TB : Toute activité de conseil est en évolution
permanente. Prenons le cas d'un lobbyiste qui conseillerait une
entreprise française du secteur des télécoms.
Cela suppose d'être à Bruxelles pour surveiller les
projets de directives du "paquet télécoms II",
d'intervenir auprès de la Commission européenne
et des eurodéputés afin de leur soumettre une série
de propositions juridiques qui aient été préalablement
justifiées par la position de l'OCDE en la matière
et celle du gouvernement français. Une fois adoptées,
ces directives devront être transposées en droit
français faisant l'objet d'un projet de loi portant DDOC
(diverses dispositions d'ordre communautaire). Il conviendra,
dès lors, d'intervenir auprès des parlementaires
pour leur donner la position de l'entreprise concernée
et de suivre la rédaction des décrets d'application.
Ceci pour démontrer que le jeu d'influence suit la décision politique. Aujourd'hui, celle-ci se situe à Bruxelles et à Genève. Paris ne conservant qu'une marge de manœuvre relativement étroite sur des secteurs réglementés où la souveraineté nationale prime encore.
PRP : Quels sont les
grands volets de vos interventions ?
TB : Pour mettre en œuvre une stratégie de
lobbying, il convient d'appliquer la méthodologie suivante
:
- Etude contextuelle visant à identifier les menaces et
opportunités pour l'entreprise ;
- Identification des interlocuteurs politiques et des relais d'opinion
;
- Elaboration de l'argumentaire et intervention auprès
des interlocuteurs ad hoc
Suivi des positions et mis en place des outils tactiques permettant
d'appuyer la stratégie d'influence (relations presse, colloques,
constitution et animation d'associations ad hoc ; etc).
PRP : A quelle éthique
répond votre métier ?
TB : J'applique en tout point la Charte relative à
l'exercice de la profession de conseil en lobbying que vous pouvez
lire sur le site de l'association.
PRP : Un attaché
de presse peut-il évoluer vers cette activité ?
TB : S'il dispose d'un relationnel-réseau efficace
dans les milieux concernés, il peut envisager d'évoluer
vers un poste d'attaché parlementaire d'un grand groupe.

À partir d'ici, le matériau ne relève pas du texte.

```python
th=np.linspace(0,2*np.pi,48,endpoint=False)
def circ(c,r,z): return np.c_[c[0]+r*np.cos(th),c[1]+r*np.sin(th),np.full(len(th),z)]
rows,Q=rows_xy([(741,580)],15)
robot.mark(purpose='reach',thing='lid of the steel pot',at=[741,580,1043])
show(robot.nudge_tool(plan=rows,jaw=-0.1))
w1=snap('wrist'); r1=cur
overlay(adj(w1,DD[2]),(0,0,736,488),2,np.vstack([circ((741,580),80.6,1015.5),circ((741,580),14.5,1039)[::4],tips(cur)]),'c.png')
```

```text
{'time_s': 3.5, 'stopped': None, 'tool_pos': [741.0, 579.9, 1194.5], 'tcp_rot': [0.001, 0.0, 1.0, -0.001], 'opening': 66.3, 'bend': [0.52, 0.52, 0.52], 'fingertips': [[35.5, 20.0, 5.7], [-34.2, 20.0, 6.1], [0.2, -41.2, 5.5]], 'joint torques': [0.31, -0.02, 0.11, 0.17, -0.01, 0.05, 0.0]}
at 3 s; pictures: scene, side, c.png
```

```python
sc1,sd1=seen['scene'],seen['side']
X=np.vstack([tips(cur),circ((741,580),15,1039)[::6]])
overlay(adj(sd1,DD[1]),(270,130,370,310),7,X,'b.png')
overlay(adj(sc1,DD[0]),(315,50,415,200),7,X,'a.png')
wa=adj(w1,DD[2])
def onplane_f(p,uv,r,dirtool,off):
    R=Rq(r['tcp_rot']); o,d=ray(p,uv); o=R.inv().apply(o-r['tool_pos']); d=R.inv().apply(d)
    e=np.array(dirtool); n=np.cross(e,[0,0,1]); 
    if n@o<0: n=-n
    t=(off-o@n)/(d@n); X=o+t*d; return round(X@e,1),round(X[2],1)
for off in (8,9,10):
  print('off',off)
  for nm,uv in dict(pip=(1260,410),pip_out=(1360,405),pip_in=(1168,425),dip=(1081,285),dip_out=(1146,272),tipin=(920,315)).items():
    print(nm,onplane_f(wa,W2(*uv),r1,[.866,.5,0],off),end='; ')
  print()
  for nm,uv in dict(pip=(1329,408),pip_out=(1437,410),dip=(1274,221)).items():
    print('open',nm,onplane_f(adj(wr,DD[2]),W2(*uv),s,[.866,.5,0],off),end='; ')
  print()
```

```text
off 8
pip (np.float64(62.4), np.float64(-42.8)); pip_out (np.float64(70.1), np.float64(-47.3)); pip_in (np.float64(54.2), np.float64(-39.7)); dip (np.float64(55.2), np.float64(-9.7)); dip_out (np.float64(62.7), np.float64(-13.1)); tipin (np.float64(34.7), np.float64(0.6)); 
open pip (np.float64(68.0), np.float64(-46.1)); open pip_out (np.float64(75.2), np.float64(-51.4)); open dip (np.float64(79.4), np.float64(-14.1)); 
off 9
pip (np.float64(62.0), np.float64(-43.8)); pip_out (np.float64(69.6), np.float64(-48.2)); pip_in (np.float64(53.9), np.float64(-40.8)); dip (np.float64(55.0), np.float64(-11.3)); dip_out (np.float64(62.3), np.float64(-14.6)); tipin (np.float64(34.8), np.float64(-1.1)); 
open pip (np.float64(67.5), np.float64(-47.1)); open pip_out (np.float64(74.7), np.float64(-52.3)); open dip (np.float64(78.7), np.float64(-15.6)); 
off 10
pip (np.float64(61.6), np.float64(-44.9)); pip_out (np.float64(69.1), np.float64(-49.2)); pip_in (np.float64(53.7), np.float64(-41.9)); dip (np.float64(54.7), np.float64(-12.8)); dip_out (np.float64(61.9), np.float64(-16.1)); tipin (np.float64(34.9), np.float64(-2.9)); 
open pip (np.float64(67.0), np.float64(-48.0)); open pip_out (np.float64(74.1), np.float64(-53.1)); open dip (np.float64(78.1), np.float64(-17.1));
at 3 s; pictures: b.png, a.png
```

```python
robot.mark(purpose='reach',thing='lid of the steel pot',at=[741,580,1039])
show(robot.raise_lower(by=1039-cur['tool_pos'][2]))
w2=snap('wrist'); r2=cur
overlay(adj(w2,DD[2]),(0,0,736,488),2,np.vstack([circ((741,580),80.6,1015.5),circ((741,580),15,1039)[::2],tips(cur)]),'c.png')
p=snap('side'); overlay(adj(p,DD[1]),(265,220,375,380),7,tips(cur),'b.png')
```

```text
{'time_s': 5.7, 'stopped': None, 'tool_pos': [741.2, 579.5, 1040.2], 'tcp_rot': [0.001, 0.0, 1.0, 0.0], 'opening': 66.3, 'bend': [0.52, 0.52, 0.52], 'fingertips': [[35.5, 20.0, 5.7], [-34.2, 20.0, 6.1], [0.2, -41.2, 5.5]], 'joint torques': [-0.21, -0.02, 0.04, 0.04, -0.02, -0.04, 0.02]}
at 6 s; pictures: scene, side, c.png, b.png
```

PRP : Comment est organisé
le marché français ?
TB : Selon si l'on intervient en amont ou en aval d'une
stratégie de lobbying, on trouve des généralistes,
en l'occurrence les cabinets conseil en lobbying et les agences
de communication corporate, et des spécialistes tels que
les cabinets d'intelligence économique, les cabinets d'avocats
d'affaires et les cabinets conseil en stratégie. Sans oublier
les lobbyistes intégrés au sein des entreprises
et des organisations professionnelles.
PRP : Aujourd'hui, on
constate que de grandes entreprises mettent en place des campagnes
de communication qui impliquent l'opinion publique ? Comment se
positionne le lobbyiste face à cela ?
TB : Dès lors qu'il y a concertation préalable
sur l'évaluation du risque d'opinion entre le directeur
de la communication et le conseil, les dirigeants peuvent prendre
leur décision en toute connaissance de cause.
Au demeurant, la tendance actuelle est la recherche de consensus
entre l'entreprise et les parties prenantes dont l'opinion publique.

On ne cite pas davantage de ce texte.